Right now, many Tasmanian bird species are missing or poorly represented in acoustic models. In some cases, existing recordings haven’t been surfaced or annotated. In others, there may be no recordings at all.

This is a solvable problem. We have the tools, the knowledge and the urgency. What’s needed is a targeted push to gather, improve and share data so Tasmanian birds can be more reliably detected and ecological change more easily tracked.

What we’re looking for

We see an emerging space opening up as the technology matures for recording and identifying bird audio.

Tasmania has a rich environment for birds, but not all of them are easily identifiable with existing machine-learning models. This is the right time to improve species identification by getting more species recordings annotated and into AI recognisers, to accelerate the availability and usefulness of Tasmanian bird audio data so that species can be more accurately identified and monitored.

We are seeking proposals from Tasmanians and Tasmanian organisations capable of contributing to one or more of the following components:

1. Understanding which species we should prioritise

Some species are well-represented and easily identified in existing machine-learning models, and others are not. Some species are more ecologically significant than others, or better biodiversity indicators, or more endangered. We need to identify which species to prioritise.

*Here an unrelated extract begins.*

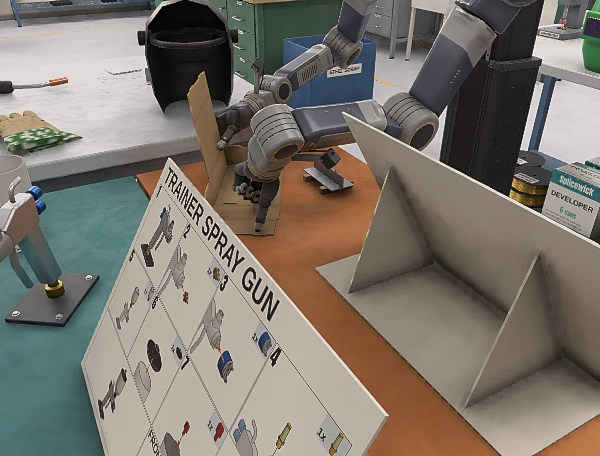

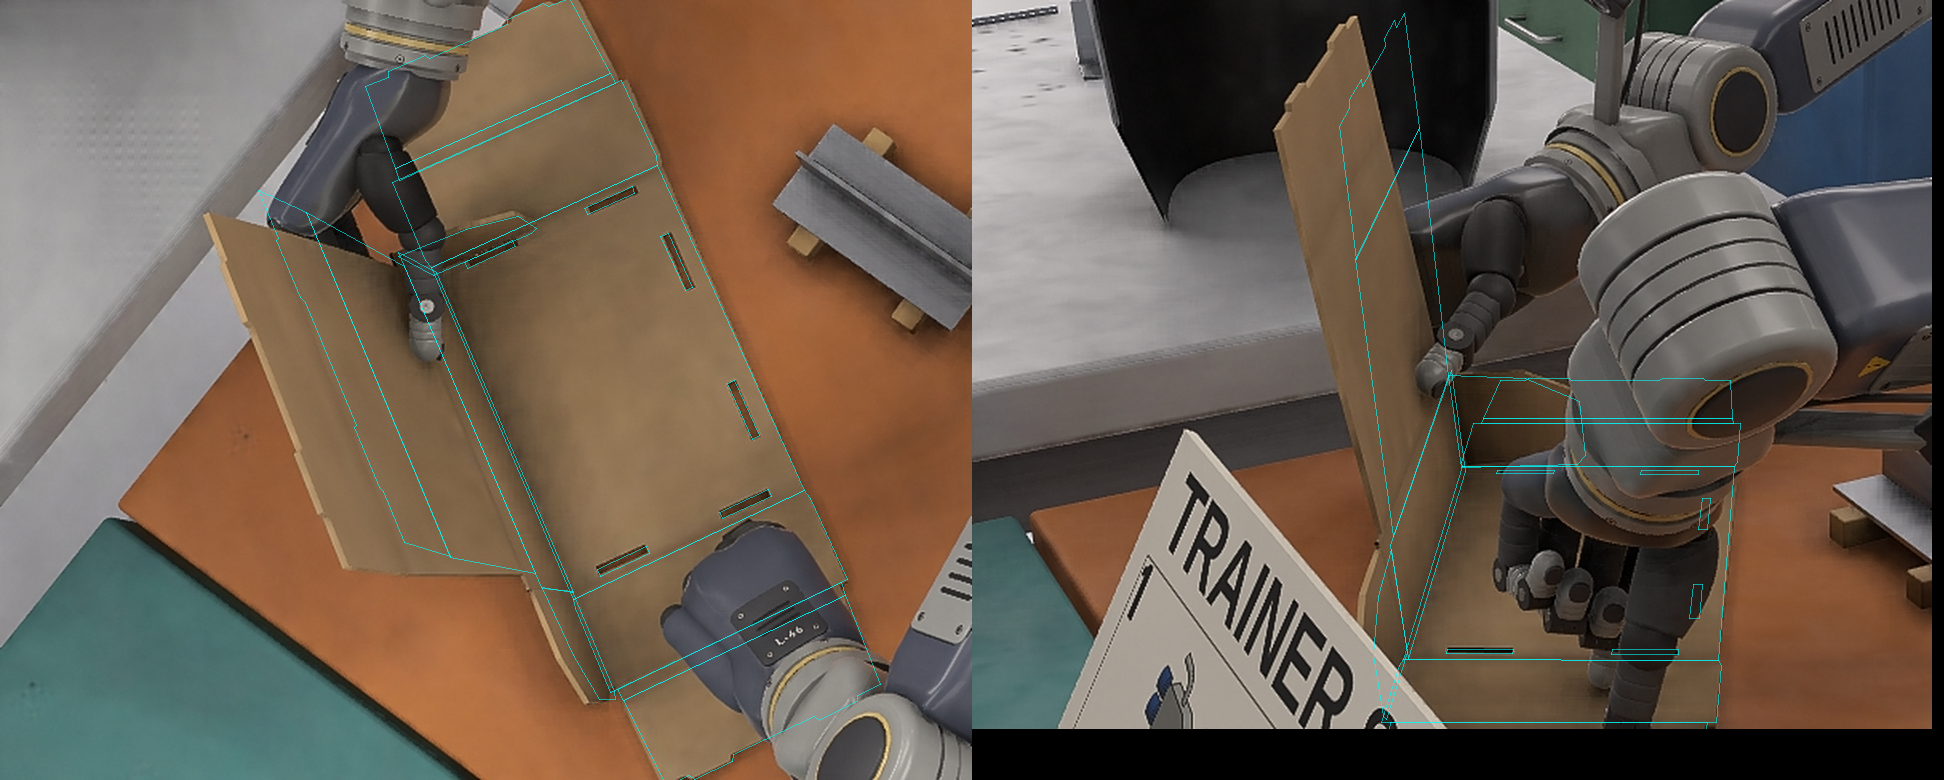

2. Uncovering, identifying and annotating existing recordings of priority species

There are hard drives in cupboards just waiting for someone (perhaps a machine) to listen to them. We welcome efforts to surface, digitise, and annotate your existing recordings.

3. Making and annotating new recordings of priority species

Some species may require new field recordings – whether via autonomous recording units or focal methods. We’re open to both.